Begats and Other Intricacies of Genealogy

George and Amanda (Capen) Gulick's Family Bible

Genealogy can be tricky. On one hand we have oral stories passed from generation to generation, each woven through the viewpoint of the person telling it. On the other, we have historical data such as census records, newspaper articles and Bibles, all factually recorded in days gone by.

The stories bring life to the data. The data brings credibility to the stories. And once in a while, the fine thread separating the two becomes extremely ragged.

But I’m sure that never happens in our family, right?
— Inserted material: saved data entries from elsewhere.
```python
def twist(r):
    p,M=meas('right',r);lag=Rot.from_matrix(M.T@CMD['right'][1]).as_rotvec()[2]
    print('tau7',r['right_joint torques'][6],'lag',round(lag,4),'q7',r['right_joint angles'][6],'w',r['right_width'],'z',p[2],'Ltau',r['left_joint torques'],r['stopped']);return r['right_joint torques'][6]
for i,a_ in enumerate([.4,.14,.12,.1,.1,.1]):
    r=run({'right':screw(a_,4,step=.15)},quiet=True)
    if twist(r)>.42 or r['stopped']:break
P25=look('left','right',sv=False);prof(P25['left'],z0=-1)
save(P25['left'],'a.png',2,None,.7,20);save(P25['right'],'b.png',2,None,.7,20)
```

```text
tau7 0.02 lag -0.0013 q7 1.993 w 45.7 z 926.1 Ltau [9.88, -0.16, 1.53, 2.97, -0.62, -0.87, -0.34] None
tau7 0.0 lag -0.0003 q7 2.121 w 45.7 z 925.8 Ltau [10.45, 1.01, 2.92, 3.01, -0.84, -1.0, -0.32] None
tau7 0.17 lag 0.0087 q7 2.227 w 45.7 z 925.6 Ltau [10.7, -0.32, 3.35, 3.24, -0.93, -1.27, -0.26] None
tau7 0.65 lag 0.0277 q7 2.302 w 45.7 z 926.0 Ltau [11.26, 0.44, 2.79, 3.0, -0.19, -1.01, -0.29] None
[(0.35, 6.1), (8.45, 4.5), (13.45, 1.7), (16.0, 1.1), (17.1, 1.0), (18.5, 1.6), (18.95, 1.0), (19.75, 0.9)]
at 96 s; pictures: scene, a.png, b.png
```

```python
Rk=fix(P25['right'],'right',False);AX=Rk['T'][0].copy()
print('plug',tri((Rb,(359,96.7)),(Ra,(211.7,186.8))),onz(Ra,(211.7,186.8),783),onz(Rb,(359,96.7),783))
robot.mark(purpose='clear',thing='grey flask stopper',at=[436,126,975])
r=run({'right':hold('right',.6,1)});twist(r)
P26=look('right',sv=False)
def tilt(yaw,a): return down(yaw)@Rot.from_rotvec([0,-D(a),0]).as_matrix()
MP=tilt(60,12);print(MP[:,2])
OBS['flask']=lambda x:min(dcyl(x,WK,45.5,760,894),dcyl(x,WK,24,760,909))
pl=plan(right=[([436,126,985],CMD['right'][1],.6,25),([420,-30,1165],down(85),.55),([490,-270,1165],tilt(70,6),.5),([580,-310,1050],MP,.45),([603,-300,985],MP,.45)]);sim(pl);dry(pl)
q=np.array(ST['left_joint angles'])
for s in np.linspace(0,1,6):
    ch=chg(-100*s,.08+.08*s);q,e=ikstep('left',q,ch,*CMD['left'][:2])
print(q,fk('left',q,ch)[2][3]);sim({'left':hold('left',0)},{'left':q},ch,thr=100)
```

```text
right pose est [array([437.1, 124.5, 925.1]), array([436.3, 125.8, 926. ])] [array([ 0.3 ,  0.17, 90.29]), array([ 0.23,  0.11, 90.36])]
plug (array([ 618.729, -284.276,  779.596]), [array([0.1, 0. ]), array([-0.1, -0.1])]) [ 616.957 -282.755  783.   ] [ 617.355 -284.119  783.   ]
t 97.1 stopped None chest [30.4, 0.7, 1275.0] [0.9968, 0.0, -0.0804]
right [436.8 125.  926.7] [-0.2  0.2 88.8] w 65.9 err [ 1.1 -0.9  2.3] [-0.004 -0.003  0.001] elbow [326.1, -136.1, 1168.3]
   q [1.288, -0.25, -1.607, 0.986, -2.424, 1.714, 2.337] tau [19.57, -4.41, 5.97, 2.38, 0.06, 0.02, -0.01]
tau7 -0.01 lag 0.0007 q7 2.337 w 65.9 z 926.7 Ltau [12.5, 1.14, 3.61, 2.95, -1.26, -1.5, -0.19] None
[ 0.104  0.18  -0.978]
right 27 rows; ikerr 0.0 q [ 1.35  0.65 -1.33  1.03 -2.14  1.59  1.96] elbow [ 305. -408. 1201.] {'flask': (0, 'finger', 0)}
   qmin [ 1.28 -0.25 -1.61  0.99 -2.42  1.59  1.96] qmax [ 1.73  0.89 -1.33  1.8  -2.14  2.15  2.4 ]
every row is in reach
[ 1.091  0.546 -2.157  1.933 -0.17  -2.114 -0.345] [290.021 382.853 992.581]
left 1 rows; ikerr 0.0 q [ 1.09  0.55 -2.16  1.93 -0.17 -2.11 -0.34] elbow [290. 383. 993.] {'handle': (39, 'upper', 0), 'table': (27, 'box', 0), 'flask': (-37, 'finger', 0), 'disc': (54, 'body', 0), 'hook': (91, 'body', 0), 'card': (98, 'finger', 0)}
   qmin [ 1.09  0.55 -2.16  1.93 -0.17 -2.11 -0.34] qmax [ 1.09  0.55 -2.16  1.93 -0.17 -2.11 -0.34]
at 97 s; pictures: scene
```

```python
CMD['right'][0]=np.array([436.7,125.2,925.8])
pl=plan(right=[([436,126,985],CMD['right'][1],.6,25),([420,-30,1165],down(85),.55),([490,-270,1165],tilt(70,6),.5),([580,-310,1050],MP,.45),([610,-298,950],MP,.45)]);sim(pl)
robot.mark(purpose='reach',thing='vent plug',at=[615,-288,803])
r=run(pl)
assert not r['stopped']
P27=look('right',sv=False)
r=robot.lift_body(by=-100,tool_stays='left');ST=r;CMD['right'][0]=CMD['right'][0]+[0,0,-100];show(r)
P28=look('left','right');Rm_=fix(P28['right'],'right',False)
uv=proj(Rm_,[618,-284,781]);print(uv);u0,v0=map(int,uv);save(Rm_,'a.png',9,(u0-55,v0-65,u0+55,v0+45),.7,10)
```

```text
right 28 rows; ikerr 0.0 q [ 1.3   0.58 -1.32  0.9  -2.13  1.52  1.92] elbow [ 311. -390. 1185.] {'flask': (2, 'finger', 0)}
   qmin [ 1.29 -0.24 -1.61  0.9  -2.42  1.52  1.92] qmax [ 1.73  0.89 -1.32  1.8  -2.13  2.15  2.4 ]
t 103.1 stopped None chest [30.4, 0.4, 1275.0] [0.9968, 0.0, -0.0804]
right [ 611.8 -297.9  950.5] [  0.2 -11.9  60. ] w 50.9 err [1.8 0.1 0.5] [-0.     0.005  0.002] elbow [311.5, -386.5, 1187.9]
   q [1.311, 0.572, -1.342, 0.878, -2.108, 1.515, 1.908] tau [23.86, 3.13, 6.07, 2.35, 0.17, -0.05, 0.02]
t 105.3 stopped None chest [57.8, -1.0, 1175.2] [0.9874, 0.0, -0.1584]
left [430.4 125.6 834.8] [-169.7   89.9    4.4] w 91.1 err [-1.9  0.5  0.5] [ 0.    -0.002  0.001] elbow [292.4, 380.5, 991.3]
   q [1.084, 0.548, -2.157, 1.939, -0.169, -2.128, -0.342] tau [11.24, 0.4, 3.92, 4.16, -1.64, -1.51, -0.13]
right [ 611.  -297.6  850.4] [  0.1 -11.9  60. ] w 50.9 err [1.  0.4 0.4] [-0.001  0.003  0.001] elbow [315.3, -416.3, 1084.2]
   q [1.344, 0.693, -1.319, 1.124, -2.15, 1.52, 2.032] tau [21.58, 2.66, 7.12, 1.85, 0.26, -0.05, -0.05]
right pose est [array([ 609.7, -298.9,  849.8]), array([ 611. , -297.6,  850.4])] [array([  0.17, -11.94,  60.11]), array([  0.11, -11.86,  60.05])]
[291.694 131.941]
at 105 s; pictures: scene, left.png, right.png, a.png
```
This week, we’re going to look at the Gulick side of the family. Gulick was Gladys’ maiden name (Gladys being Duane, Bruce and Jerry’s mother) and her family farmed in rural Williamston, MI, during the 1900s.

Jerry has gathered extensive information on the Gulicks from the State of Michigan Library, including the book Gulicks of the USA, by David E. Gulick. Interestingly, what he found corresponds with information that Joel (Duane’s son) found online, entitled Gulick Family Papers, Princeton University, NJ.

I’ll summarize, but it’s probably worthwhile to read the book or online version.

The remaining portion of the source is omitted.